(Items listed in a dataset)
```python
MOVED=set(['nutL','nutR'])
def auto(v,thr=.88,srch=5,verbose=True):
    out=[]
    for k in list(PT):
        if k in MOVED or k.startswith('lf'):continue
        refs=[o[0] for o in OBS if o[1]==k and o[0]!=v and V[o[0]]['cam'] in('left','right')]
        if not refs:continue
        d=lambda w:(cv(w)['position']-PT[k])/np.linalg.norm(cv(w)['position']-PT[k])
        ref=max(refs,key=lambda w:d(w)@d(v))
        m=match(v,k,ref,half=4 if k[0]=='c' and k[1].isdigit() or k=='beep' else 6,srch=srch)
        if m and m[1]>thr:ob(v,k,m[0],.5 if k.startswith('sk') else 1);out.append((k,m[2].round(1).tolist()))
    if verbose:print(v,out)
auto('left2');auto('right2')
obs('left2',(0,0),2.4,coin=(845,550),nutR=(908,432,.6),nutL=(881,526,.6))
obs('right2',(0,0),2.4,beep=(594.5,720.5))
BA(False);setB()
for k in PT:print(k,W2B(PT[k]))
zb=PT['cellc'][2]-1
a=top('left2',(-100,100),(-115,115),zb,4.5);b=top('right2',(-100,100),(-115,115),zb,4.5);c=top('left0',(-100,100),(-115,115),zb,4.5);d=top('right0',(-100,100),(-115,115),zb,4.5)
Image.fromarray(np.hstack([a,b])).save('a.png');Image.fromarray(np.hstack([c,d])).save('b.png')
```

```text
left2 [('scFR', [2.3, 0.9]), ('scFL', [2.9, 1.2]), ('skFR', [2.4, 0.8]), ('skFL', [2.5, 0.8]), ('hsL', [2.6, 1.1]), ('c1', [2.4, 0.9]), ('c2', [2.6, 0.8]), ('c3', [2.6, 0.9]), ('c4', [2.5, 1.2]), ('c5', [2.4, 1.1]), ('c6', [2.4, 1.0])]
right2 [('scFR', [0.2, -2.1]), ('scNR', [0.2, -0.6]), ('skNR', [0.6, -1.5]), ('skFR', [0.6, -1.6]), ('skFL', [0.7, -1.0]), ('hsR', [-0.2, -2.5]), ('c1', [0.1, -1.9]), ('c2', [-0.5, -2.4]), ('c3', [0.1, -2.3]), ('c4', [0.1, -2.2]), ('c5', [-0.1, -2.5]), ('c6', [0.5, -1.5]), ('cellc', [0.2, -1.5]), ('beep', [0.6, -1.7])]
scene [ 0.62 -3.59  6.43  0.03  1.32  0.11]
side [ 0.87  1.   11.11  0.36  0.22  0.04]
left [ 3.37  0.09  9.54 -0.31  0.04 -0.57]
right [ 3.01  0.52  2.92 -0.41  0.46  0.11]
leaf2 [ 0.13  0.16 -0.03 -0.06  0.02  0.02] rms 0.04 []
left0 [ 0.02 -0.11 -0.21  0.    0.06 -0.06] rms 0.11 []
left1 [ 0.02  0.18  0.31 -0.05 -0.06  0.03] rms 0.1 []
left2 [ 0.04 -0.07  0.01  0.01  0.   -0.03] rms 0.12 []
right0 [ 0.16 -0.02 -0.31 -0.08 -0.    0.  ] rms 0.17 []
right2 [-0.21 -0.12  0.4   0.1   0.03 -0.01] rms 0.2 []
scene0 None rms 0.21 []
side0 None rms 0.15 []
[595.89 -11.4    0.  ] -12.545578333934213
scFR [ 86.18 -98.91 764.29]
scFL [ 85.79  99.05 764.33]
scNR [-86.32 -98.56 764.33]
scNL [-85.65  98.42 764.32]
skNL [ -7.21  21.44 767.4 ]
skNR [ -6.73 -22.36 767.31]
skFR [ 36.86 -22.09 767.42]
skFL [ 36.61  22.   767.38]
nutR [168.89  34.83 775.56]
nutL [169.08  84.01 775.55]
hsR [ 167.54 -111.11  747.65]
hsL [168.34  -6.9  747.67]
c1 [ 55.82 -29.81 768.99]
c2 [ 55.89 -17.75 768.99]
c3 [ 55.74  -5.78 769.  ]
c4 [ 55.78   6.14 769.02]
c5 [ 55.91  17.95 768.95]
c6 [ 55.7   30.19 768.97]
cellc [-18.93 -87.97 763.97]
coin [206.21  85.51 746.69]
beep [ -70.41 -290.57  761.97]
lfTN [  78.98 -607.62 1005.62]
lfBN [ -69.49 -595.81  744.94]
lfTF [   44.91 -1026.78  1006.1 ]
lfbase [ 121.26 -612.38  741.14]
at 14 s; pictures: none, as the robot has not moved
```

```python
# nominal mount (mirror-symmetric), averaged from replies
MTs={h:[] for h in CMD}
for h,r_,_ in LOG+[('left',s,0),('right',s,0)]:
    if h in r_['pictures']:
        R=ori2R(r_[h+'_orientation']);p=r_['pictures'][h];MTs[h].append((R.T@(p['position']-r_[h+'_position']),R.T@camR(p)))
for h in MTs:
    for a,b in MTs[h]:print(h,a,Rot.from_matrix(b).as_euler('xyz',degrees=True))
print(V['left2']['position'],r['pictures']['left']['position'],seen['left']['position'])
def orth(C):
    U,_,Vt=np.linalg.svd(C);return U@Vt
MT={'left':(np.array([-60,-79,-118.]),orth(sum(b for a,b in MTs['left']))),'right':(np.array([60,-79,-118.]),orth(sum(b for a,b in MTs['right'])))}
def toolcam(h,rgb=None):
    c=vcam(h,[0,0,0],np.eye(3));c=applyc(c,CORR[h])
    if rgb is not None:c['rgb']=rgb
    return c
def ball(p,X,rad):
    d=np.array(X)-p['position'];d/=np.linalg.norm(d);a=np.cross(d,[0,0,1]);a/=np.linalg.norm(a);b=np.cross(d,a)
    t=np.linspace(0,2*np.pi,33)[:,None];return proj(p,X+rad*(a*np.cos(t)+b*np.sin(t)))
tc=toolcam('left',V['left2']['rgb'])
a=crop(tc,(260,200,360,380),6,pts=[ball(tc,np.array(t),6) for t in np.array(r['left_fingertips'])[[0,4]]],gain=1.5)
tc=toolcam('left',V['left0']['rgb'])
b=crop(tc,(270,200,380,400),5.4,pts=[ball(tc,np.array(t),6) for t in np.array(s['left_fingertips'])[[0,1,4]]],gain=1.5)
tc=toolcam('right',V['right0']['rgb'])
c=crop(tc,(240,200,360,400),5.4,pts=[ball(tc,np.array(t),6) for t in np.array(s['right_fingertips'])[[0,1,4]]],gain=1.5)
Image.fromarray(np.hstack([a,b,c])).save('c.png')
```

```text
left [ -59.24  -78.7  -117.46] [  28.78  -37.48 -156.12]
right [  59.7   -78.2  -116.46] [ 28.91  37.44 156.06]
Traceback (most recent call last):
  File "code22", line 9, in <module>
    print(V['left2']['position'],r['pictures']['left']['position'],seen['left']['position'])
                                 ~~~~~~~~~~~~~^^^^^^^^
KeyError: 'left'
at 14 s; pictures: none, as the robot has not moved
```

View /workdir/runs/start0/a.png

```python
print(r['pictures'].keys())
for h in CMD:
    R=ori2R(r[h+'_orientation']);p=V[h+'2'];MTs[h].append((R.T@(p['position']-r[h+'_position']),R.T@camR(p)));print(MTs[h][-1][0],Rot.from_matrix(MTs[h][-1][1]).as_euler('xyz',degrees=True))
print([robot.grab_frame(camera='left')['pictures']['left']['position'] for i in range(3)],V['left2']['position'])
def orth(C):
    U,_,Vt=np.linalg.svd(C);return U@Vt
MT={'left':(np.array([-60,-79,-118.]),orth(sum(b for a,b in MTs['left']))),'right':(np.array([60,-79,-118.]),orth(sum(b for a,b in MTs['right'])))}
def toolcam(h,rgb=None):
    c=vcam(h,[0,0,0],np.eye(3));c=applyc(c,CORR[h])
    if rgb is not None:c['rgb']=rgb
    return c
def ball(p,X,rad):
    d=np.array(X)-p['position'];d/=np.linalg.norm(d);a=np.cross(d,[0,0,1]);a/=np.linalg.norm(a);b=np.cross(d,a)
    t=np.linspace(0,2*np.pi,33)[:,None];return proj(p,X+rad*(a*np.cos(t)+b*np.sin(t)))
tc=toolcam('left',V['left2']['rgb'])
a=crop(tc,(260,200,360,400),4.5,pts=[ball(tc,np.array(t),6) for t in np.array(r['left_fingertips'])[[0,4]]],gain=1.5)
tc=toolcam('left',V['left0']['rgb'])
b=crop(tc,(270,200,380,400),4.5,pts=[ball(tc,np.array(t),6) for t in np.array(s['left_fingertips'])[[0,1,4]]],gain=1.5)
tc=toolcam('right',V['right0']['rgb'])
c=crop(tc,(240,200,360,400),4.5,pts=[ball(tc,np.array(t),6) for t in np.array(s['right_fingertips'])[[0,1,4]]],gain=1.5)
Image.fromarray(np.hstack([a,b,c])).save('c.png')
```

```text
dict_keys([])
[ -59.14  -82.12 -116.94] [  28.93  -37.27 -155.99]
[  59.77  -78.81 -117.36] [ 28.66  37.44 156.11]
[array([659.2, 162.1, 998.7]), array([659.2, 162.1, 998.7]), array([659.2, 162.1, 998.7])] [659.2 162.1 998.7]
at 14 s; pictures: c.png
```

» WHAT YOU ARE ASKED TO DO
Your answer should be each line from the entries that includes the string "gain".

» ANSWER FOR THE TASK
a=crop(tc,(260,200,360,380),6,pts=[ball(tc,np.array(t),6) for t in np.array(r['left_fingertips'])[[0,4]]],gain=1.5)
b=crop(tc,(270,200,380,400),5.4,pts=[ball(tc,np.array(t),6) for t in np.array(s['left_fingertips'])[[0,1,4]]],gain=1.5)
c=crop(tc,(240,200,360,400),5.4,pts=[ball(tc,np.array(t),6) for t in np.array(s['right_fingertips'])[[0,1,4]]],gain=1.5)
a=crop(tc,(260,200,360,400),4.5,pts=[ball(tc,np.array(t),6) for t in np.array(r['left_fingertips'])[[0,4]]],gain=1.5)
b=crop(tc,(270,200,380,400),4.5,pts=[ball(tc,np.array(t),6) for t in np.array(s['left_fingertips'])[[0,1,4]]],gain=1.5)
c=crop(tc,(240,200,360,400),4.5,pts=[ball(tc,np.array(t),6) for t in np.array(s['right_fingertips'])[[0,1,4]]],gain=1.5)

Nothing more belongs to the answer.